The researchers showed that the artificial pancreas – developed for patients with type 1 diabetes – can also be used to support patients living with both type 2 diabetes and kidney failure.
Unlike the artificial pancreas being used for type 1 diabetes, this version is a fully closed loop system – which means it can function entirely automatically. without any input from patients.
In the trial patients were split into two groups, one using the control treatment and the other using the artificial pancreas. Those using the artificial pancreas spent on average 53% of their time in the target blood sugar range, compared to 38% when they used the control treatment. The length of time they had potentially low blood sugar levels, or ‘hypos’, was also lower.

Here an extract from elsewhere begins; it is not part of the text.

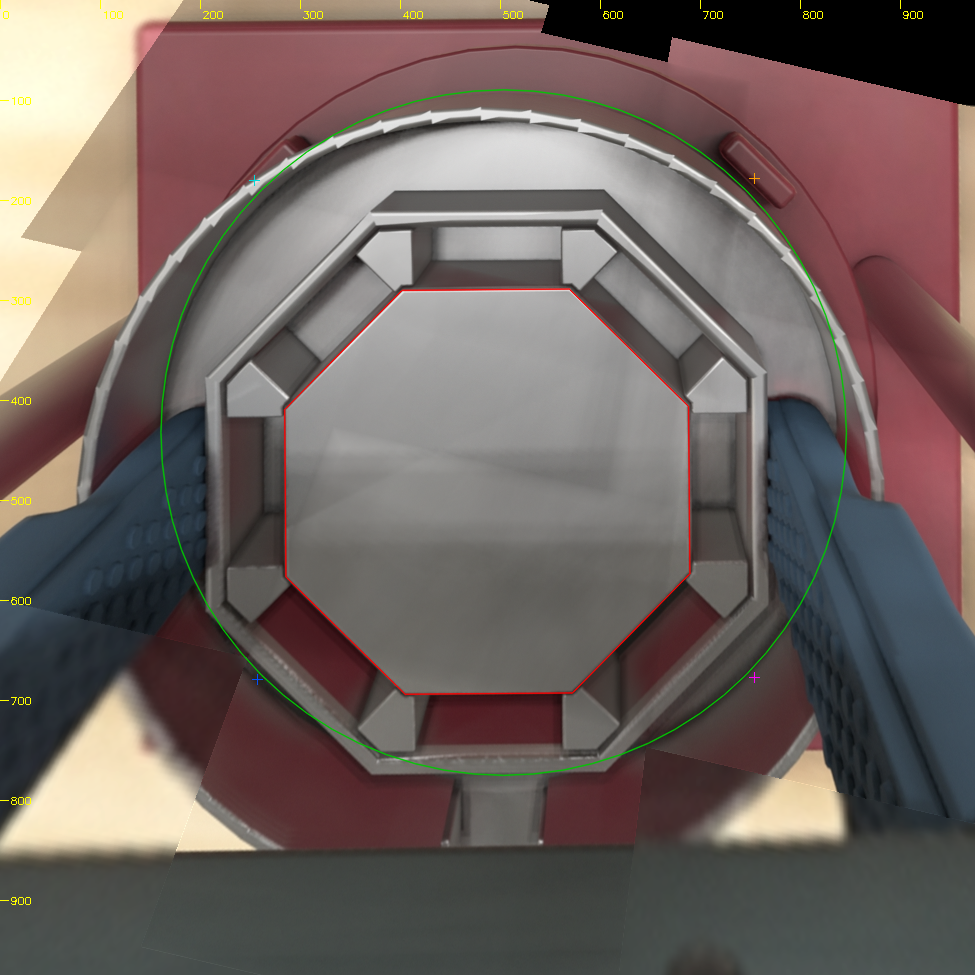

Nine out of ten (92%) reported that they spent less time managing their diabetes with the artificial pancreas than during the control period, and similar numbers (87%) were less worried about their blood sugar levels when using it.
This is an abridged version of the press release which was first published on our website on August 5, 2021.
Could a cancer drug be key to helping patients recover from a heart attack?
The NIHR Cambridge Clinical Research Facility supported study has found that a low dose of the cancer drug aldesleukin when injected into acute heart attack patients, increased the activation of immune cells shown to protect the heart.
By targeting the inflammation caused by the body’s immune response to a heart attack the researchers also hope to reduce a person’s chances of having a second heart attack. The Cambridge team are now conducting a Phase 2 clinical trial to test the drug.
Dr Tian Zhao, BHF clinical lecturer in cardiovascular medicine at the University of Cambridge said: “Right now, there is no way to stop the immune system, which gets activated after a heart attack, from mistakenly damaging the heart.
“If our clinical trial shows that aldesleukin works by harnessing the ‘good cops’ of our immune system, we may have found a way to help the heart heal after a heart attack.”
The research is supported by NIHR Cambridge BRC and the Medical Research Council and featured on BBC Look East in October 2021.
This is an abridged version of the press release that was published on our website on October 7, 2021.